Menariknya, kata ‘pukul’ tidak harus selalu berarti memukul fisik. Itu pun tidak boleh melebihi tiga kali. Tiga pukulan, atau tiga kejadian?

Dalam ayat tentang  ‘memukul’ istri, Imam Ridha as menjelaskan bahwa yang dimaksud adalah ‘pukulan tak berbekas.’ Bagaimana bentuknya? Kata ‘dharaba’ juga bermakna mengabaikan. Mendiamkan dan tidak mengajaknya bicara. Dalam riwayat yang lain, bila ada hadits yang tak sesuai dengan Al-Quran, fadhribuuhu ilal jidaar.  Pukulkan ia ke tembok. Tentu maksudnya bukan memukulkan lembaran hadits itu ke tembok, tapi: tinggalkan hadits itu. Jangan pedulikan ia.

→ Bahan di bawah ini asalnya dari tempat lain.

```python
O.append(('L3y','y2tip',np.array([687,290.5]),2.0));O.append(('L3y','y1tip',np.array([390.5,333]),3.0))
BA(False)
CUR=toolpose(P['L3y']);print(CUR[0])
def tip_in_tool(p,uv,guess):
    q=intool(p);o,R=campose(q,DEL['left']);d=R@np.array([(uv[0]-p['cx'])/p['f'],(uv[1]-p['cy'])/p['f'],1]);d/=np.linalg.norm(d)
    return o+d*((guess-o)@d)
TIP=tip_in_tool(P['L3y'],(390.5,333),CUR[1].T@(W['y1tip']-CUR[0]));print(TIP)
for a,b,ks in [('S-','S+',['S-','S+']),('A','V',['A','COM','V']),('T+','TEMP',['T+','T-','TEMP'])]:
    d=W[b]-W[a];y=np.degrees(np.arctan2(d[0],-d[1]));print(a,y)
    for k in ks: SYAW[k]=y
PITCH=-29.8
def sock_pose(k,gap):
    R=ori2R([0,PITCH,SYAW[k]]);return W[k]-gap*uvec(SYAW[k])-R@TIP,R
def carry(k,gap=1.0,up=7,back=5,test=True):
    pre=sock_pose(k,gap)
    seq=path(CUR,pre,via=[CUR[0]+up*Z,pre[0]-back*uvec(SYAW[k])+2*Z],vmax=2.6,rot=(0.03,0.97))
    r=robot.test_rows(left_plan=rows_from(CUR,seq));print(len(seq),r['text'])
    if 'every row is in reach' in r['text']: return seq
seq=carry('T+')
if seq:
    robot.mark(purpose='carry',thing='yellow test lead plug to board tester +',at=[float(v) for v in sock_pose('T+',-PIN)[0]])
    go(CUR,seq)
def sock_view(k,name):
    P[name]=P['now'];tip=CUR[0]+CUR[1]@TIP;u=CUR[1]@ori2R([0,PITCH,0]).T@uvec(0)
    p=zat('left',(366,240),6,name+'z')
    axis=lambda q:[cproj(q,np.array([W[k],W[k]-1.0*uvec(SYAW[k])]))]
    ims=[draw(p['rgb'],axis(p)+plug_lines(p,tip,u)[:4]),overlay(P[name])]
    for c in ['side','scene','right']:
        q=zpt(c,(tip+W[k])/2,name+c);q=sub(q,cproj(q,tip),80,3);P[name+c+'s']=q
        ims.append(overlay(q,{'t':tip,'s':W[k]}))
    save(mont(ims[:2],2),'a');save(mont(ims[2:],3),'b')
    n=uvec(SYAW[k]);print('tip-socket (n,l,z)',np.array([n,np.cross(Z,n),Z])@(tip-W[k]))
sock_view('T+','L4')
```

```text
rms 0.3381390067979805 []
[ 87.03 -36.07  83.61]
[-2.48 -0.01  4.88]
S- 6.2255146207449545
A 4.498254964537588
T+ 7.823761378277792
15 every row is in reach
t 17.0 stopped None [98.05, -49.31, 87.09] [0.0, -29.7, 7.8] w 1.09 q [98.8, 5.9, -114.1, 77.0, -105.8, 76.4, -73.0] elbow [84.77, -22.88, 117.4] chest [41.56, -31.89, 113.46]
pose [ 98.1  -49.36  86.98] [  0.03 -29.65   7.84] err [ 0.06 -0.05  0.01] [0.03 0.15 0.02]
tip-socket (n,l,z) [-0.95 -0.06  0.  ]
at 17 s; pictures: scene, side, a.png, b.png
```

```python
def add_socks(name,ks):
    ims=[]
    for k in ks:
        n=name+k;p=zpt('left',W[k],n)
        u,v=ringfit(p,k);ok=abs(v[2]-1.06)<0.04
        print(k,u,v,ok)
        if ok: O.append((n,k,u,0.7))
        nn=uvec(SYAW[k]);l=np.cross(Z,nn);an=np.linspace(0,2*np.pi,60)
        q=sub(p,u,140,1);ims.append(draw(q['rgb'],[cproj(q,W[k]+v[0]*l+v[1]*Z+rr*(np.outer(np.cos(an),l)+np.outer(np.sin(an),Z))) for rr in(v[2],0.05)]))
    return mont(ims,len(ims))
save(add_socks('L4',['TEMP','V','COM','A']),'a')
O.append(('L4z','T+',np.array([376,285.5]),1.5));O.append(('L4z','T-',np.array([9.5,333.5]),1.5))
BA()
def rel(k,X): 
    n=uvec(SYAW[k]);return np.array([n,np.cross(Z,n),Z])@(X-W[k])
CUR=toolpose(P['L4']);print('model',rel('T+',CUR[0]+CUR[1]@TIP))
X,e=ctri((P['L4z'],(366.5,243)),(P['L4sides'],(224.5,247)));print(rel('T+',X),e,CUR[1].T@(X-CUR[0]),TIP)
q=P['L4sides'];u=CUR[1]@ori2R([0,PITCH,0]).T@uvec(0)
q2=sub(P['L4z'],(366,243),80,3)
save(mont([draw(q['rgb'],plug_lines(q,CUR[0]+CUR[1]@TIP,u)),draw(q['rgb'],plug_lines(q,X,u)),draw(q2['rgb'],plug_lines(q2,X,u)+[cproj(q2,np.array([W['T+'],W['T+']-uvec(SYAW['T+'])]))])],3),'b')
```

Ketiga, riwayat tentang batasan usia ‘memukul’ itu bervariasi: ada tujuh, delapan, sembilan, bahkan enambelas. Bila dikaitkan dengan riwayat lain dari Imam Ja’far Shadiq as: mengingatkan anak itu terkait dengan pemahamannya tentang agama. Artinya, mungkin penyebutan ‘angka usia’ yang berbeda itu terkait dengan berbedanya pencapaian pemahaman anak-anak dalam keberagamaan mereka. Ada yang sampai cepat, ada yang lebih lambat. Bukankah demikian pula dalam pendidikan? Tidak semua menguasai materi yang sama bersamaan? Dan ‘pukulan’ diberikan sesuai kadar ‘pemahaman’. Bila orangtua tidak punya cara lain (setelah dengan adab dan lisan tadi), ia diizinkan untuk ‘memukul’ (perhatikan tanda kutip di antaranya). Singkatnya, dari banyak riwayat, memukul itu diperkenankan untuk mencegah anak-anak kita dari penyimpangan.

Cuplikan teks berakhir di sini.